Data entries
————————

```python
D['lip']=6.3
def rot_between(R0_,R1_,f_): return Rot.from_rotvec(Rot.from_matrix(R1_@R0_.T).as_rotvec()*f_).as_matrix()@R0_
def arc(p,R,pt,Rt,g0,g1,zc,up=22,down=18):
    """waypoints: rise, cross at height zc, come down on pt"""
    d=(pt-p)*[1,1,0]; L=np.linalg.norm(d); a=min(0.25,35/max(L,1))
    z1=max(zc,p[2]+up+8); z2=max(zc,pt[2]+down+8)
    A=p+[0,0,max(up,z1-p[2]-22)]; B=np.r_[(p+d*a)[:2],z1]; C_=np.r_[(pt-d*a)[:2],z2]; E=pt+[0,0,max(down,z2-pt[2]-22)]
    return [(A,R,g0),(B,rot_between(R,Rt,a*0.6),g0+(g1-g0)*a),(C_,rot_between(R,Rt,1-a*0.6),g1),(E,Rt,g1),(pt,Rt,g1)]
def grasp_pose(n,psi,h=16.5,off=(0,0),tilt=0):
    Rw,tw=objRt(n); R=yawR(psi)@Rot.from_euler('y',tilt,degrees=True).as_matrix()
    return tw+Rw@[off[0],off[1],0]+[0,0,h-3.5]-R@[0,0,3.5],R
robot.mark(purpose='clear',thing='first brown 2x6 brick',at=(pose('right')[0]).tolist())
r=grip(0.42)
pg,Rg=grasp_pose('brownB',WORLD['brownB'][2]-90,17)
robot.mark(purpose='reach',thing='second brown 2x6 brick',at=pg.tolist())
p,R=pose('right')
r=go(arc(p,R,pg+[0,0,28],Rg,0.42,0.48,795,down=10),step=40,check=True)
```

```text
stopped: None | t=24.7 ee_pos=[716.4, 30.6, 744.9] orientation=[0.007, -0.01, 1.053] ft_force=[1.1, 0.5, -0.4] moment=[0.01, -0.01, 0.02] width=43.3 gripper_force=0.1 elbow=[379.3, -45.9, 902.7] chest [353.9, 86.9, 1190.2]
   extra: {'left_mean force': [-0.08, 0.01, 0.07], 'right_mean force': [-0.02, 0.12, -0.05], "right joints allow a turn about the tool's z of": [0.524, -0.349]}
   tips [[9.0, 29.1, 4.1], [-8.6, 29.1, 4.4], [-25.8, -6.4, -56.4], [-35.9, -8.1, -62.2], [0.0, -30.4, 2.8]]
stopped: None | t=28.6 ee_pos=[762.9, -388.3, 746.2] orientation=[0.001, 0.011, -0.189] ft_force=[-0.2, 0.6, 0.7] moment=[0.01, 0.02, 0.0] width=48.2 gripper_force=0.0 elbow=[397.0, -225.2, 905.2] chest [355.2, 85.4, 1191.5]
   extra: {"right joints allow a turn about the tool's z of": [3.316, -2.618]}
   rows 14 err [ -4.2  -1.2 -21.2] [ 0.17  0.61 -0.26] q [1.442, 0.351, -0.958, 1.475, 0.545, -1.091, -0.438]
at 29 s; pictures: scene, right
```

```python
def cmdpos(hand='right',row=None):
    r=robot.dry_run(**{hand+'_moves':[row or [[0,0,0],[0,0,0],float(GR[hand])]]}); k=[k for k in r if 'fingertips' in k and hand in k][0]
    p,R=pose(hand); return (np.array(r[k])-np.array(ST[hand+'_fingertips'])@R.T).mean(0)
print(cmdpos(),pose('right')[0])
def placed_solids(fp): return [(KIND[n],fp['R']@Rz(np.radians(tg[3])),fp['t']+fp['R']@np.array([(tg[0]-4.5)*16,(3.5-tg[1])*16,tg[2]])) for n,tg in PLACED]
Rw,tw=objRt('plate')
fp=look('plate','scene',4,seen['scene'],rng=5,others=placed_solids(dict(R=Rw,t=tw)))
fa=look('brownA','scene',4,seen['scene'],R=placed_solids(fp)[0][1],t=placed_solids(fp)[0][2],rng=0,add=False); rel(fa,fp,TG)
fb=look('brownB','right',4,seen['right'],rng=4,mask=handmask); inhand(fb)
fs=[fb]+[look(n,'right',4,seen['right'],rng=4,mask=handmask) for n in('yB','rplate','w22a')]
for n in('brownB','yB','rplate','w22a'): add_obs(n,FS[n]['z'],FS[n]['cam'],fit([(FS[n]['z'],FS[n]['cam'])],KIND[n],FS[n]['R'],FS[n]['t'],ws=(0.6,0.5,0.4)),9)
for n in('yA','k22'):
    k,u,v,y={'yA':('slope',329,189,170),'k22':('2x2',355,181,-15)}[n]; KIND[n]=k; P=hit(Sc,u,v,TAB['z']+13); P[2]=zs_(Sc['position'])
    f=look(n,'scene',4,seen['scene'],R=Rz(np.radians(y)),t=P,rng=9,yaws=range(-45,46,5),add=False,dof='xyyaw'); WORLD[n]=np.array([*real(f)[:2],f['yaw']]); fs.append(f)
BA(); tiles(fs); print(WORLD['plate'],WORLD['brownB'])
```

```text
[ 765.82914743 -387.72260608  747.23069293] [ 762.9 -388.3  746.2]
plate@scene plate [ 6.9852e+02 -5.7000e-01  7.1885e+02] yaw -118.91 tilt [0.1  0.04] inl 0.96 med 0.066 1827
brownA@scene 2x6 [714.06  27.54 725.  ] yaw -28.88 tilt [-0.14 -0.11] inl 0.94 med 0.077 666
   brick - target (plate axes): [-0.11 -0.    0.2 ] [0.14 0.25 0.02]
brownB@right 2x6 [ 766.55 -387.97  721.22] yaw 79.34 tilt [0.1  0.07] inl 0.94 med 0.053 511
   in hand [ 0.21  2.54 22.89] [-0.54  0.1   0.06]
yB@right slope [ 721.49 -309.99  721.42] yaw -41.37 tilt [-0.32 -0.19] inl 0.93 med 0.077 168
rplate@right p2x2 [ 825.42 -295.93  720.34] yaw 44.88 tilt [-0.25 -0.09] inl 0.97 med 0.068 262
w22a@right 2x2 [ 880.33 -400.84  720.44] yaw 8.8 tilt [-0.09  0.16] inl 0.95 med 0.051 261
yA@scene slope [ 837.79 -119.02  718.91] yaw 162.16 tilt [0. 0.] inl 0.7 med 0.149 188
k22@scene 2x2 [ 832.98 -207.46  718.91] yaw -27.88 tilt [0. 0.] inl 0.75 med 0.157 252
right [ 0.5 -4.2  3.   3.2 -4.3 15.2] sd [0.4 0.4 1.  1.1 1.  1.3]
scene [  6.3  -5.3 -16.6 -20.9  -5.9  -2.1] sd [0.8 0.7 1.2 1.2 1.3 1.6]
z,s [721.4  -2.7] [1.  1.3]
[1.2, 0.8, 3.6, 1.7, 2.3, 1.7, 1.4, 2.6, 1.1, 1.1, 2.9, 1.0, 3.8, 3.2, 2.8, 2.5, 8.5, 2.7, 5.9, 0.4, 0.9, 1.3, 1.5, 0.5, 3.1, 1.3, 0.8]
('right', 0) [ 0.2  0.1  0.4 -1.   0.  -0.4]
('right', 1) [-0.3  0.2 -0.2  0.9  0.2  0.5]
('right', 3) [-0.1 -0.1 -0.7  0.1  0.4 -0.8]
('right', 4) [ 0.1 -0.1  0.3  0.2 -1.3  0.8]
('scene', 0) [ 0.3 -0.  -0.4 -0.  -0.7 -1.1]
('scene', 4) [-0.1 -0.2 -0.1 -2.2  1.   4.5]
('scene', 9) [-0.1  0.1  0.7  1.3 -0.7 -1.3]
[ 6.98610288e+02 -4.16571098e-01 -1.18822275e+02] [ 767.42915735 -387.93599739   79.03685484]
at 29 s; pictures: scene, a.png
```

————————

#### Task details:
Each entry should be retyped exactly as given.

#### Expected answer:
```python
D['lip']=6.3
def rot_between(R0_,R1_,f_): return Rot.from_rotvec(Rot.from_matrix(R1_@R0_.T).as_rotvec()*f_).as_matrix()@R0_
def arc(p,R,pt,Rt,g0,g1,zc,up=22,down=18):
    """waypoints: rise, cross at height zc, come down on pt"""
    d=(pt-p)*[1,1,0]; L=np.linalg.norm(d); a=min(0.25,35/max(L,1))
    z1=max(zc,p[2]+up+8); z2=max(zc,pt[2]+down+8)
    A=p+[0,0,max(up,z1-p[2]-22)]; B=np.r_[(p+d*a)[:2],z1]; C_=np.r_[(pt-d*a)[:2],z2]; E=pt+[0,0,max(down,z2-pt[2]-22)]
    return [(A,R,g0),(B,rot_between(R,Rt,a*0.6),g0+(g1-g0)*a),(C_,rot_between(R,Rt,1-a*0.6),g1),(E,Rt,g1),(pt,Rt,g1)]
def grasp_pose(n,psi,h=16.5,off=(0,0),tilt=0):
    Rw,tw=objRt(n); R=yawR(psi)@Rot.from_euler('y',tilt,degrees=True).as_matrix()
    return tw+Rw@[off[0],off[1],0]+[0,0,h-3.5]-R@[0,0,3.5],R
robot.mark(purpose='clear',thing='first brown 2x6 brick',at=(pose('right')[0]).tolist())
r=grip(0.42)
pg,Rg=grasp_pose('brownB',WORLD['brownB'][2]-90,17)
robot.mark(purpose='reach',thing='second brown 2x6 brick',at=pg.tolist())
p,R=pose('right')
r=go(arc(p,R,pg+[0,0,28],Rg,0.42,0.48,795,down=10),step=40,check=True)
```

```text
stopped: None | t=24.7 ee_pos=[716.4, 30.6, 744.9] orientation=[0.007, -0.01, 1.053] ft_force=[1.1, 0.5, -0.4] moment=[0.01, -0.01, 0.02] width=43.3 gripper_force=0.1 elbow=[379.3, -45.9, 902.7] chest [353.9, 86.9, 1190.2]
   extra: {'left_mean force': [-0.08, 0.01, 0.07], 'right_mean force': [-0.02, 0.12, -0.05], "right joints allow a turn about the tool's z of": [0.524, -0.349]}
   tips [[9.0, 29.1, 4.1], [-8.6, 29.1, 4.4], [-25.8, -6.4, -56.4], [-35.9, -8.1, -62.2], [0.0, -30.4, 2.8]]
stopped: None | t=28.6 ee_pos=[762.9, -388.3, 746.2] orientation=[0.001, 0.011, -0.189] ft_force=[-0.2, 0.6, 0.7] moment=[0.01, 0.02, 0.0] width=48.2 gripper_force=0.0 elbow=[397.0, -225.2, 905.2] chest [355.2, 85.4, 1191.5]
   extra: {"right joints allow a turn about the tool's z of": [3.316, -2.618]}
   rows 14 err [ -4.2  -1.2 -21.2] [ 0.17  0.61 -0.26] q [1.442, 0.351, -0.958, 1.475, 0.545, -1.091, -0.438]
at 29 s; pictures: scene, right
```

```python
def cmdpos(hand='right',row=None):
    r=robot.dry_run(**{hand+'_moves':[row or [[0,0,0],[0,0,0],float(GR[hand])]]}); k=[k for k in r if 'fingertips' in k and hand in k][0]
    p,R=pose(hand); return (np.array(r[k])-np.array(ST[hand+'_fingertips'])@R.T).mean(0)
print(cmdpos(),pose('right')[0])
def placed_solids(fp): return [(KIND[n],fp['R']@Rz(np.radians(tg[3])),fp['t']+fp['R']@np.array([(tg[0]-4.5)*16,(3.5-tg[1])*16,tg[2]])) for n,tg in PLACED]
Rw,tw=objRt('plate')
fp=look('plate','scene',4,seen['scene'],rng=5,others=placed_solids(dict(R=Rw,t=tw)))
fa=look('brownA','scene',4,seen['scene'],R=placed_solids(fp)[0][1],t=placed_solids(fp)[0][2],rng=0,add=False); rel(fa,fp,TG)
fb=look('brownB','right',4,seen['right'],rng=4,mask=handmask); inhand(fb)
fs=[fb]+[look(n,'right',4,seen['right'],rng=4,mask=handmask) for n in('yB','rplate','w22a')]
for n in('brownB','yB','rplate','w22a'): add_obs(n,FS[n]['z'],FS[n]['cam'],fit([(FS[n]['z'],FS[n]['cam'])],KIND[n],FS[n]['R'],FS[n]['t'],ws=(0.6,0.5,0.4)),9)
for n in('yA','k22'):
    k,u,v,y={'yA':('slope',329,189,170),'k22':('2x2',355,181,-15)}[n]; KIND[n]=k; P=hit(Sc,u,v,TAB['z']+13); P[2]=zs_(Sc['position'])
    f=look(n,'scene',4,seen['scene'],R=Rz(np.radians(y)),t=P,rng=9,yaws=range(-45,46,5),add=False,dof='xyyaw'); WORLD[n]=np.array([*real(f)[:2],f['yaw']]); fs.append(f)
BA(); tiles(fs); print(WORLD['plate'],WORLD['brownB'])
```

```text
[ 765.82914743 -387.72260608  747.23069293] [ 762.9 -388.3  746.2]
plate@scene plate [ 6.9852e+02 -5.7000e-01  7.1885e+02] yaw -118.91 tilt [0.1  0.04] inl 0.96 med 0.066 1827
brownA@scene 2x6 [714.06  27.54 725.  ] yaw -28.88 tilt [-0.14 -0.11] inl 0.94 med 0.077 666
   brick - target (plate axes): [-0.11 -0.    0.2 ] [0.14 0.25 0.02]
brownB@right 2x6 [ 766.55 -387.97  721.22] yaw 79.34 tilt [0.1  0.07] inl 0.94 med 0.053 511
   in hand [ 0.21  2.54 22.89] [-0.54  0.1   0.06]
yB@right slope [ 721.49 -309.99  721.42] yaw -41.37 tilt [-0.32 -0.19] inl 0.93 med 0.077 168
rplate@right p2x2 [ 825.42 -295.93  720.34] yaw 44.88 tilt [-0.25 -0.09] inl 0.97 med 0.068 262
w22a@right 2x2 [ 880.33 -400.84  720.44] yaw 8.8 tilt [-0.09  0.16] inl 0.95 med 0.051 261
yA@scene slope [ 837.79 -119.02  718.91] yaw 162.16 tilt [0. 0.] inl 0.7 med 0.149 188
k22@scene 2x2 [ 832.98 -207.46  718.91] yaw -27.88 tilt [0. 0.] inl 0.75 med 0.157 252
right [ 0.5 -4.2  3.   3.2 -4.3 15.2] sd [0.4 0.4 1.  1.1 1.  1.3]
scene [  6.3  -5.3 -16.6 -20.9  -5.9  -2.1] sd [0.8 0.7 1.2 1.2 1.3 1.6]
z,s [721.4  -2.7] [1.  1.3]
[1.2, 0.8, 3.6, 1.7, 2.3, 1.7, 1.4, 2.6, 1.1, 1.1, 2.9, 1.0, 3.8, 3.2, 2.8, 2.5, 8.5, 2.7, 5.9, 0.4, 0.9, 1.3, 1.5, 0.5, 3.1, 1.3, 0.8]
('right', 0) [ 0.2  0.1  0.4 -1.   0.  -0.4]
('right', 1) [-0.3  0.2 -0.2  0.9  0.2  0.5]
('right', 3) [-0.1 -0.1 -0.7  0.1  0.4 -0.8]
('right', 4) [ 0.1 -0.1  0.3  0.2 -1.3  0.8]
('scene', 0) [ 0.3 -0.  -0.4 -0.  -0.7 -1.1]
('scene', 4) [-0.1 -0.2 -0.1 -2.2  1.   4.5]
('scene', 9) [-0.1  0.1  0.7  1.3 -0.7 -1.3]
[ 6.98610288e+02 -4.16571098e-01 -1.18822275e+02] [ 767.42915735 -387.93599739   79.03685484]
at 29 s; pictures: scene, a.png
```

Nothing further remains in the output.